Mimo że farby akrylowe i olejne są niepalne, najlepiej spakować je do bagażu, który zostanie odprawiony, zamiast przewozić je w bagażu podręcznym i ryzykować, że jakiś nadgorliwy ochroniarz je skonfiskuje, bo ci nie uwierzy. Pędzle i szpachelki malarskie należy również umieścić w bagażu rejestrowanym, ponieważ mogą być uznane za potencjalną broń. Medium, terpentynę i benzynę lakową należy uznać za niebezpieczne i nie należy ich zabierać na pokład samolotu; należy je kupić w miejscu docelowym. W razie wątpliwości należy zdobyć kartę informacyjną produktu i skontaktować się z linią lotniczą.
Czy potrzebuję sztalugi?
Na rynku dostępnych jest wiele lekkich i składanych sztalug do szkicowania lub przenośnych, ale możesz po prostu podeprzeć tablicę czymś, na przykład torbą, w której nosisz materiały artystyczne. Jeśli malujesz w samochodzie (np. gdy pada deszcz), możesz podeprzeć ją na desce rozdzielczej. Najpierw sprawdź, jak bardzo podoba ci się malowanie w plenerze, zanim zainwestujesz w kolejną sztalugę.
Jak transportować mokre płótna?
Jeśli nie masz miejsca w samochodzie, aby położyć płótno płasko, transport może być problematyczny. Jeśli używasz farb olejnych, użyj medium, które przyspiesza schnięcie. Sztaluga francuska może umożliwić przymocowanie płótna do niej w celu transportu do domu.

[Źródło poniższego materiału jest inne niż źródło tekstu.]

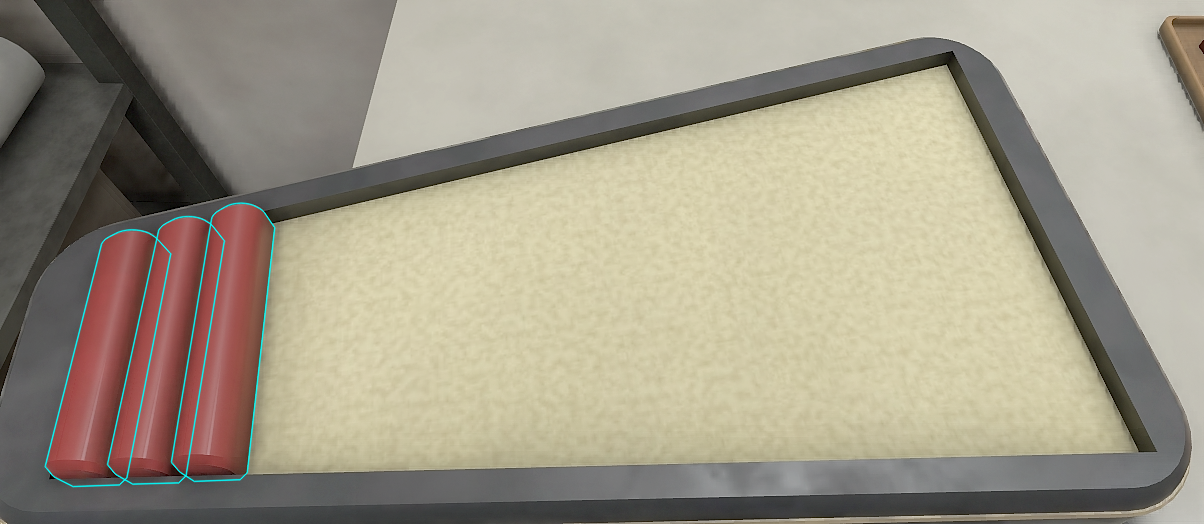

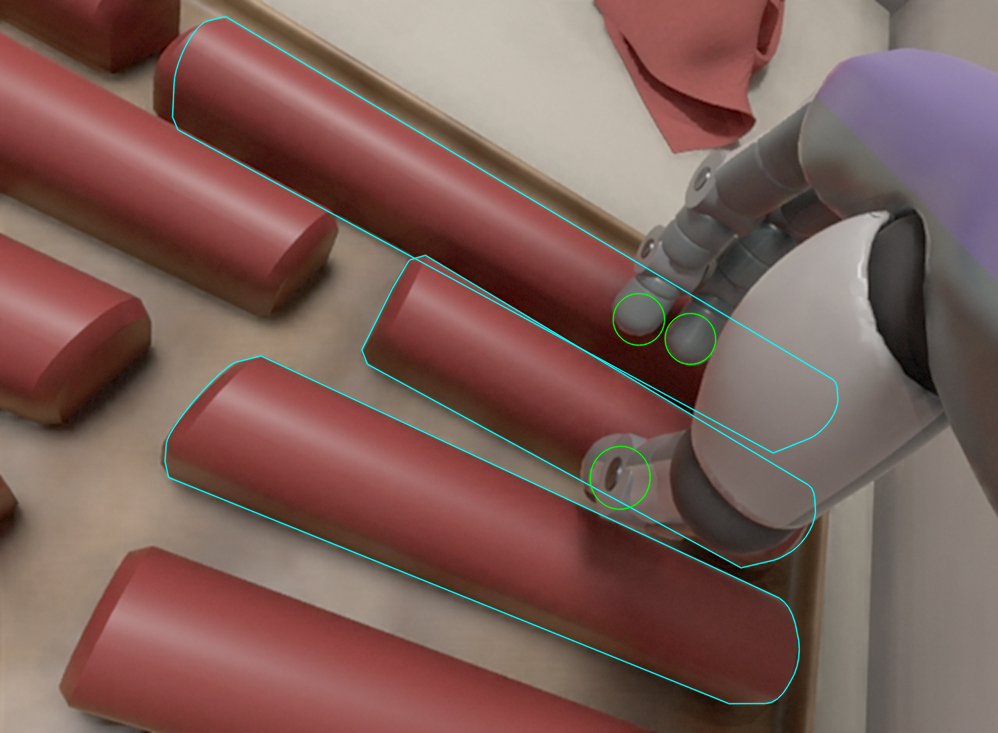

Niektóre sklepy z artykułami artystycznymi sprzedają klipsy, które można przymocować do płócien, aby je rozdzielić. Jeśli malujesz małe obrazy, rozważ pudełko pochade, sprytne, kompaktowe pudełko, które mieści kilka mokrych paneli w pokrywie, a farby na dole; paleta utrzymuje farby na miejscu i wysuwa się, gdy chcesz jej użyć.